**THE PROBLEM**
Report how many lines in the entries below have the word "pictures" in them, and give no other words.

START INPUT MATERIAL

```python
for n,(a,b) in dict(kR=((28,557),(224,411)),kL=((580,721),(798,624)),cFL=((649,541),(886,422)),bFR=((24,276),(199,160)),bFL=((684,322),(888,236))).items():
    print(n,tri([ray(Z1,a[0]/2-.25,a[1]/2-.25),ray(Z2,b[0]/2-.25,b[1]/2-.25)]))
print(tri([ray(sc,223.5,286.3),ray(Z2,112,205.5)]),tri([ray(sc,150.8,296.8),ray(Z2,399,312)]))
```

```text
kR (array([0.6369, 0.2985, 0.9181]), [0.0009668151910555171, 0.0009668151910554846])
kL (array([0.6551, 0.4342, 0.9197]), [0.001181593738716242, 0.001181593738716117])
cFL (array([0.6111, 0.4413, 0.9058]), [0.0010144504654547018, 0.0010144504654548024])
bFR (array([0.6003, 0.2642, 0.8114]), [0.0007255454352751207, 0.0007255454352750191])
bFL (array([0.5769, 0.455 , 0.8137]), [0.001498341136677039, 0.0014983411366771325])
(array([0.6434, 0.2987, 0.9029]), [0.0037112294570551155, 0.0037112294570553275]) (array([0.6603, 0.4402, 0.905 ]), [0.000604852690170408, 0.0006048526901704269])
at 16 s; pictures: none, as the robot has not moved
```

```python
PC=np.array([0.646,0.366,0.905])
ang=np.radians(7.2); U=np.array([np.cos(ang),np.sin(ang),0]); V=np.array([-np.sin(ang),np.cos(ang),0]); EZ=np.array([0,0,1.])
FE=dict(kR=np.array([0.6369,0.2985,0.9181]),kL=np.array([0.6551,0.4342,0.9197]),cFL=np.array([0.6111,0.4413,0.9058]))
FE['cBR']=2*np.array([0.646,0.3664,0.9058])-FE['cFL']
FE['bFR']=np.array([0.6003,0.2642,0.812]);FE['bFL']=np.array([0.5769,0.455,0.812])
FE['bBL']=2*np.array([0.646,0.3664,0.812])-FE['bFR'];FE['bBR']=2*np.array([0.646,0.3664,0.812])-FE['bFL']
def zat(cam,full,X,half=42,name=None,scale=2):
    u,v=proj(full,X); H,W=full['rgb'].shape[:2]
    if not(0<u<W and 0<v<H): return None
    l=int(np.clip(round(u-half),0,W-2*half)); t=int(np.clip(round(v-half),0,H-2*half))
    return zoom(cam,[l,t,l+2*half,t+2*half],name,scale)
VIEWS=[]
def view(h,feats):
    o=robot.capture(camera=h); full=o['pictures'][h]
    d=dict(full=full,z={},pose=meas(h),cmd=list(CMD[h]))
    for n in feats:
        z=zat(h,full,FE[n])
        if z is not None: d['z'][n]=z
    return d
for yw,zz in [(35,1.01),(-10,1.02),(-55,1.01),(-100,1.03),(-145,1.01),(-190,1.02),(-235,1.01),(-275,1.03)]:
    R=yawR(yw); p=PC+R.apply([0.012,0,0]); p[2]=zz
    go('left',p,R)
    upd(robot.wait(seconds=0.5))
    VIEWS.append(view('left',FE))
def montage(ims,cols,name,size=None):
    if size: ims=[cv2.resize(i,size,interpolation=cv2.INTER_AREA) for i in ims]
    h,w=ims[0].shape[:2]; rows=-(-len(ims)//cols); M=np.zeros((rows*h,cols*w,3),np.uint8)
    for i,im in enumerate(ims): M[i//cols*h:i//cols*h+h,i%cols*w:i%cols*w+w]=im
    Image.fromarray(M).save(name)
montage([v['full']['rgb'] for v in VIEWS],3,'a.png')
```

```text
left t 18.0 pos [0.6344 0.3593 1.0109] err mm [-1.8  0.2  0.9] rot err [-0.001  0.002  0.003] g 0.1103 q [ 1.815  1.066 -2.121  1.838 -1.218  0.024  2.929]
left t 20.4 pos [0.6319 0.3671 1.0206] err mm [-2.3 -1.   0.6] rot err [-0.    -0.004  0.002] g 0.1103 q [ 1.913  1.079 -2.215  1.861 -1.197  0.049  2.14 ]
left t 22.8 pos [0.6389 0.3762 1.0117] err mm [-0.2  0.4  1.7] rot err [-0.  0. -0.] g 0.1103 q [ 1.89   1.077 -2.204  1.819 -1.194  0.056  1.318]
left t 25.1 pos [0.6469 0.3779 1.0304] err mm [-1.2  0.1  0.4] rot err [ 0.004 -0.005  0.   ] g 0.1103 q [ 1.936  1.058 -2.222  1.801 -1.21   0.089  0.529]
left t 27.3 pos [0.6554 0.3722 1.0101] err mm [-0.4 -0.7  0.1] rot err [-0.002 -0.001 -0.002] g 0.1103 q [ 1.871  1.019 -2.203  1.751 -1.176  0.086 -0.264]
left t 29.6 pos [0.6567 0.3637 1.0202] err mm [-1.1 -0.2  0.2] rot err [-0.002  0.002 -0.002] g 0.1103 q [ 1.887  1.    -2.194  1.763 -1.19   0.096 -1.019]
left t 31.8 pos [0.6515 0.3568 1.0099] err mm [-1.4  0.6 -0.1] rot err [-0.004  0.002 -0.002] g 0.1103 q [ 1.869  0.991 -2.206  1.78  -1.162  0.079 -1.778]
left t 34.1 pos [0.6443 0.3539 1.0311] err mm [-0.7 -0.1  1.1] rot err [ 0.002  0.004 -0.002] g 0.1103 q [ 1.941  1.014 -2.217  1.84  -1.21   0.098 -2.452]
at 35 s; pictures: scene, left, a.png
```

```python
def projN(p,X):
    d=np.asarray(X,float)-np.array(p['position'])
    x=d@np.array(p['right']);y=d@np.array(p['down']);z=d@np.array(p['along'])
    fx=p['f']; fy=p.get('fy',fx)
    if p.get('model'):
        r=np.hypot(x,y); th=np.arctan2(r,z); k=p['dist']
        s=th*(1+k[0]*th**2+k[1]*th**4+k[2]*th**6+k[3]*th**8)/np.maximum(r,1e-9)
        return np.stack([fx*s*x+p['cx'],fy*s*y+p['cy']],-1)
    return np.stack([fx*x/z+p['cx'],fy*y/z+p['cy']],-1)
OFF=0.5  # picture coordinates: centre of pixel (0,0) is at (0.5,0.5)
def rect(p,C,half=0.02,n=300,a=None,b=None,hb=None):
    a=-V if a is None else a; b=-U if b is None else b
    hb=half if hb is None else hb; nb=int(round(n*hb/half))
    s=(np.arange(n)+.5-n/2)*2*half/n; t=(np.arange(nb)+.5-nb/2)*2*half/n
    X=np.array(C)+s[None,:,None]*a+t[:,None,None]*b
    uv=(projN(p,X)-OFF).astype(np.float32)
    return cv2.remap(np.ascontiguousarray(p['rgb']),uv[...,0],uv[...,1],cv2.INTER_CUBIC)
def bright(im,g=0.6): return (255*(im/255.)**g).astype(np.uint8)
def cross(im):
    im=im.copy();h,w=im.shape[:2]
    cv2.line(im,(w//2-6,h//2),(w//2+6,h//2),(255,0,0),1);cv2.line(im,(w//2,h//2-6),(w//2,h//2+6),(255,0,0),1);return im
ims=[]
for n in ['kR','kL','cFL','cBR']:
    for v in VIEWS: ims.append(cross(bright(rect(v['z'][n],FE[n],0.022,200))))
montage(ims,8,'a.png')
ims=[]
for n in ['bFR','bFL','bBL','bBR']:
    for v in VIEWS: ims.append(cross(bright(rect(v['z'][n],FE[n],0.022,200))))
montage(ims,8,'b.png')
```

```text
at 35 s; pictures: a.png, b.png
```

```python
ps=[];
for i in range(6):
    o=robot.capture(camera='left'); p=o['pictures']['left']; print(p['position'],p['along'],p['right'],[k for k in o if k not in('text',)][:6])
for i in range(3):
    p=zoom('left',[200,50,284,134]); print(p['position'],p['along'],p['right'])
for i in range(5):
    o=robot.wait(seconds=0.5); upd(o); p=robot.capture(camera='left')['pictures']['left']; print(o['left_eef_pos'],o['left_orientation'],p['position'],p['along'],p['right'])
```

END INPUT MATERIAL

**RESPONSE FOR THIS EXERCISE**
6